The Forces of Darkness presumably believed their leader would prevail. They might even believe he would be the last survivor, in that unimaginably distant future.
But the others, the exuberant tartan-sashed crew who had voted unanimously to call themselves Clan MacLeod...all of them, Richie suspected, sensed what he did. Mac--his friend, mentor, idol--was the supreme hero, the best and bravest their kind would ever produce.
As for the outcome of Mac's single combat with the Prince, Richie entertained not a moment's doubt.
His confidence was well-founded. After twenty minutes of all-out fighting, the Prince was beaten to his knees. A last clash tore his sword from his hands, sent it flying yards away.
He looked up, grimly accepting the Rules, asking no quarter.
MacLeod raised his own mighty weapon to the storm-ravaged sky. Head thrown back, black hair streaming in the wind, he bellowed, "There can be only one!"
The blade fell.
The pyrotechnics that followed lasted nearly as long as the duel. Veterans though they were, the Immortals in the field cowered in awe. Some of the Forces of Darkness slunk away.
But when nature returned to a semblance of normal, most of them--MacLeod and Richie included--hefted their weapons and resumed hacking at their opponents.
Richie beheaded several more black-clad warriors, barely noticing the power that flowed into him after each kill. Hours into the battle, he was numb. He fought like a zombie, sometimes wondering if a strength beyond his own was guiding his arm...
Don't think like that! Connor and his crazy ideas. Damn Connor. There were five hundred Immortals in this battle, at the beginning. Fewer than a third of those known to the Watchers. No one else is involved in any way.
The battle was unique, Richie knew, without precedent in Immortal history. The Battle of Battles, they were calling it, and the Battle of the Ages. Fueled by the insanity of the Millennium. It would live in memory as other millennia rolled by, immortalized in the Watcher Chronicles... There were probably a dozen Watchers in the trees somewhere. With camcorders.

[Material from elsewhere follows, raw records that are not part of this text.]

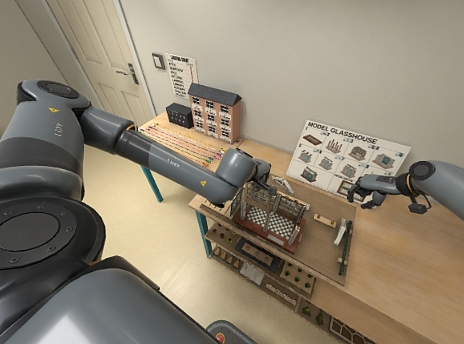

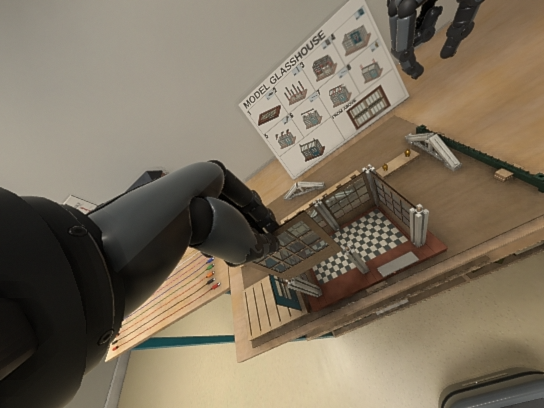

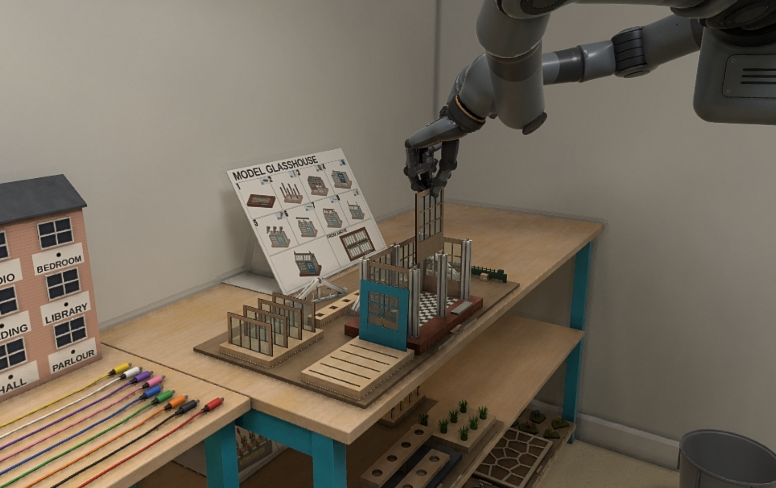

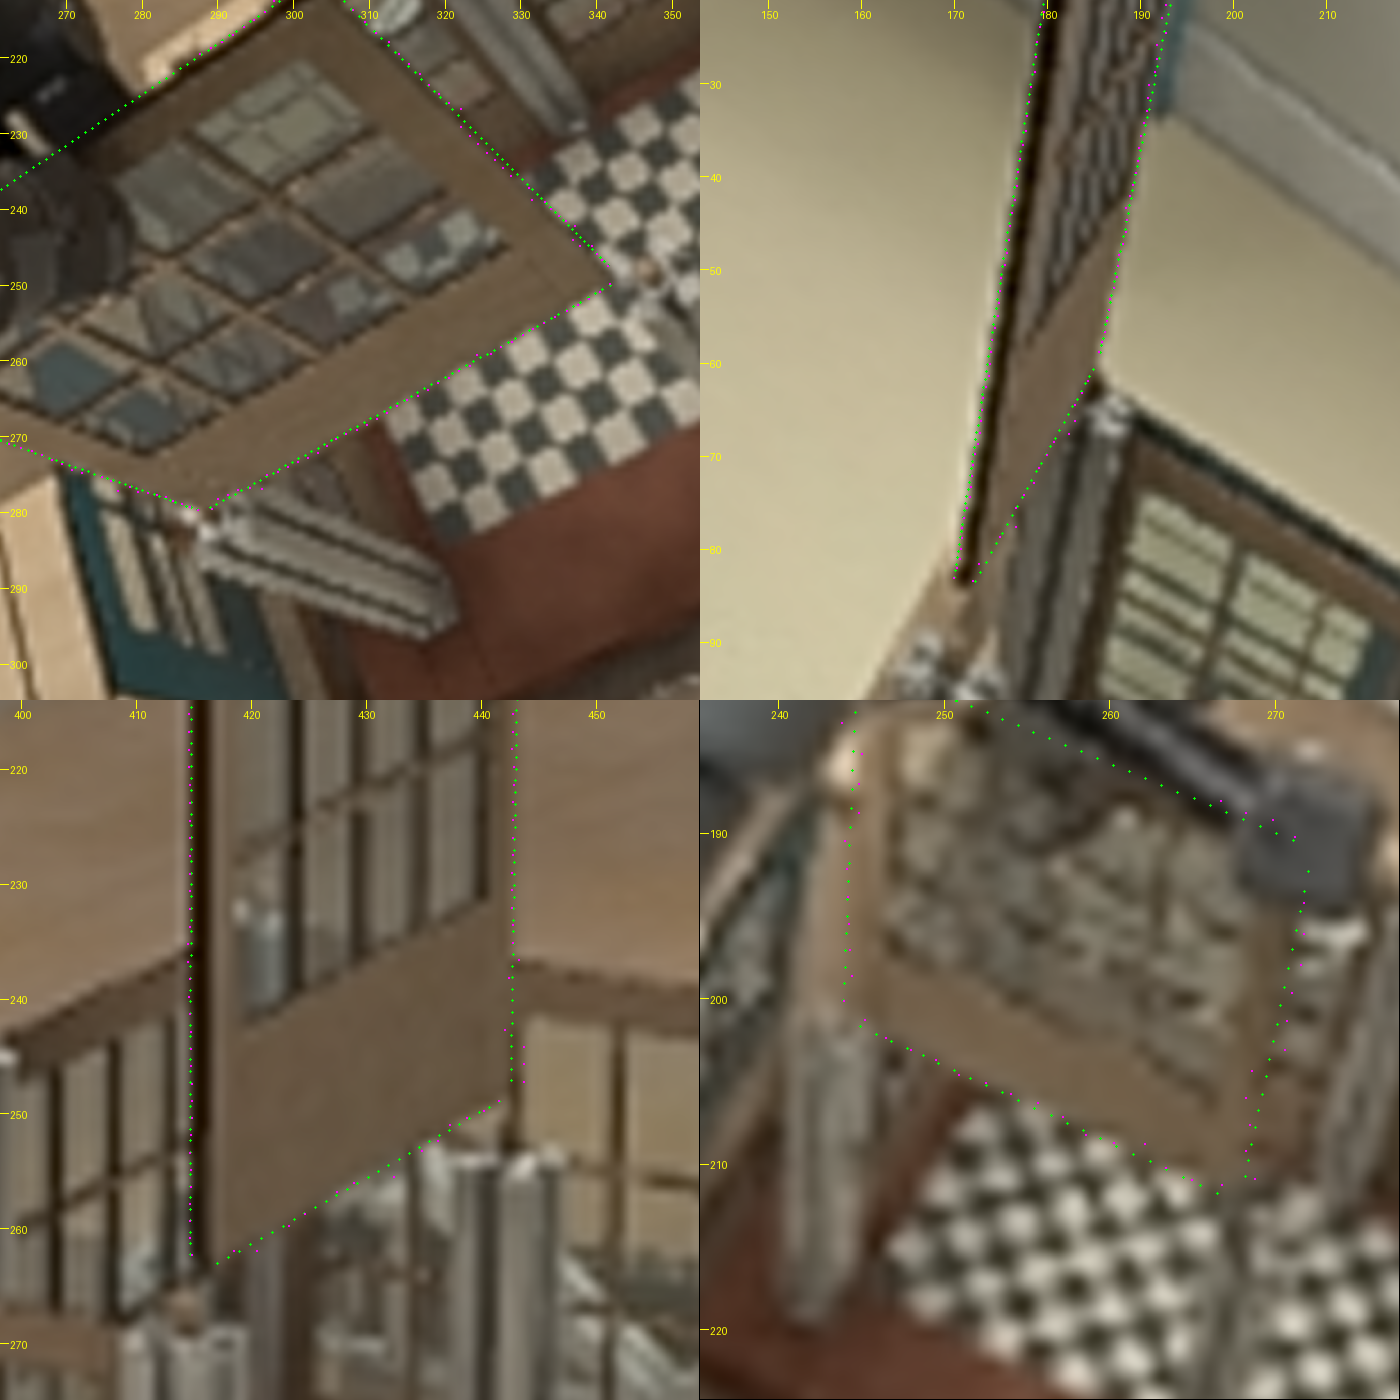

But it wasn't the "Gathering"! Connor MacLeod had been obsessed with the Gathering for years. Had even deluded himself, once, into believing it had quietly taken place, and his defeat of old enemy Kurgan had left him the last surviving Immortal. He'd convinced himself that as a result, he had been given the power to read minds--and had in other respects become a normal human, subject to aging and death. Notions he'd soon learned were wrong. How could anyone take the man seriously after that?
Connor had been proclaiming this the time of the Gathering for weeks, infecting the gullible with his fears. Incredibly, it seemed he'd even made a believer of Mac.
Richie and their Watcher friend Joe Dawson had argued till they were blue in the face. Pointing out, first, that nowhere near all the Immortals were assembling. Connor had insisted the others would be drawn in psychically, participate from afar.
But even Connor had no answer for their second argument. An argument that struck at the very concept of the Gathering. What were the odds that the last two Immortals would be enemies? Might they not just as easily be Mac and Connor, or Mac and Richie--friends who would never raise their swords against one another?
Perhaps, eons hence, a last Champion of Good--may it be Duncan MacLeod!--would indeed stand alone against a last Champion of Evil.
But not today. The Forces of Darkness had been routed. Thankfully, the hero would not have to stand alone today.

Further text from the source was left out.